2014, Moving On...
Hey.
I had an incredibly low point in 2014. I was sick with tonsillitis every month until I got them out in November, I couldn't go to school because of my anxiety, I had the most awful fight with some girls and they were posting about it on social media. I pulled out of my high school this year, and I had to tell my friends that I have anxiety. My mother and I fought heaps, and she kept seeing it as all her fault. I didn't talk to two of my close friends for two months, because sometimes I get things twisted and dream things out of proportion.

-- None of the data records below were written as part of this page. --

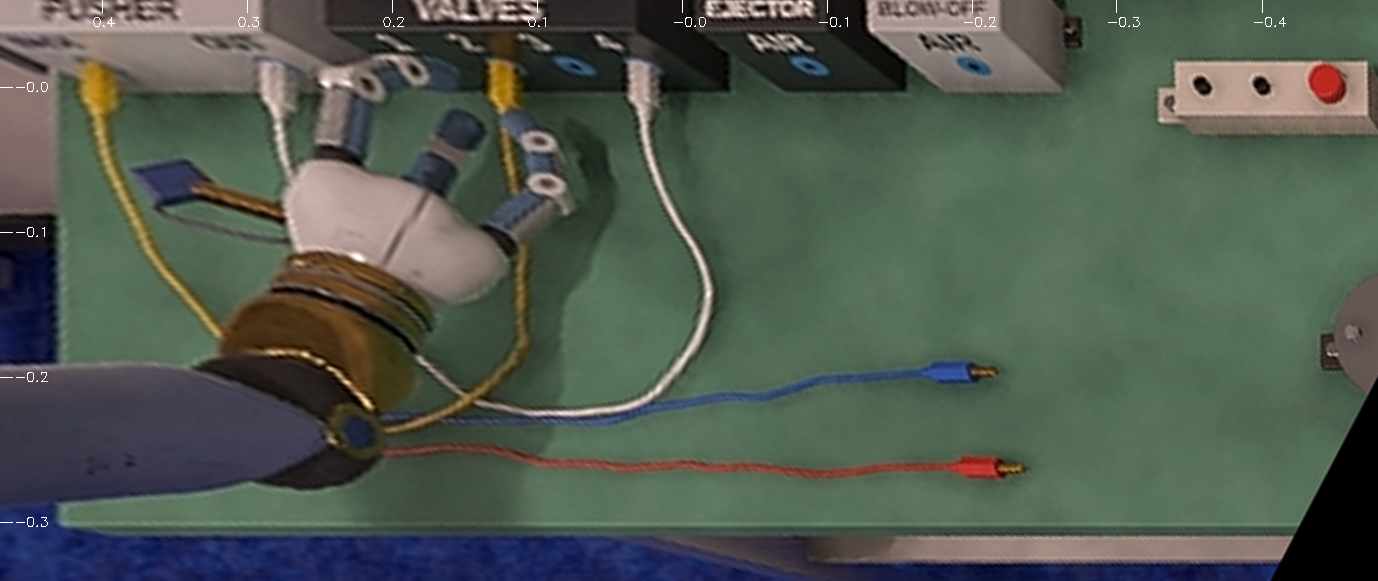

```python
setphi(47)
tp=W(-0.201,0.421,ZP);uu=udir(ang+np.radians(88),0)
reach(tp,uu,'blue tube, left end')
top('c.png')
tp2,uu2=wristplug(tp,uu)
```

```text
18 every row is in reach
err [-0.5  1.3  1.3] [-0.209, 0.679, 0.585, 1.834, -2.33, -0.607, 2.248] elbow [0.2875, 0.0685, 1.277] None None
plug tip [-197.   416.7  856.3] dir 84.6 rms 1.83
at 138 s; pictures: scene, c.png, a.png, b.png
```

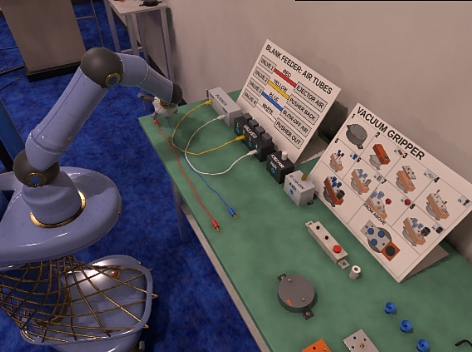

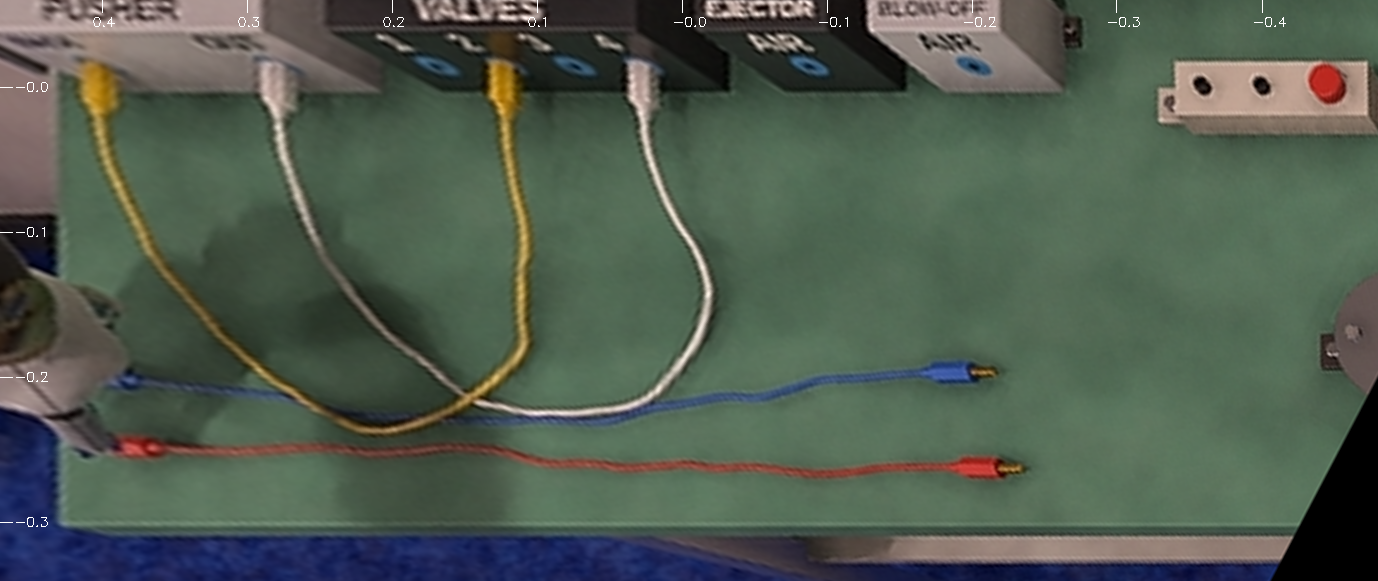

For a while I sat in my room listening to my sad playlist on spotify, blankly staring at the wall. I think that was the closest I've ever been to depression. But I had a feeling, if this was rock bottom nothing can get worse. And it didn't. I went to therapy, and I still go now, but less frequently. My therapist has taught me so much about myself, and about life, really.
I would say September, when I started this blog was the turning point.
I went away to my grandparents for 3 weeks in October, and when I came back home the entire atmosphere of my home had changed.
I felt lighter, and more like myself again, and I didn't really feel like hiding away in my bedroom anymore. I got my tonsils whipped out in November, and then we got our bunnies.
Having a house rabbit is seriously the most fun and uplifting thing in the world, Luna is a source of joy, and she brings alot of fluffy snuggles and goodness into my life everyday.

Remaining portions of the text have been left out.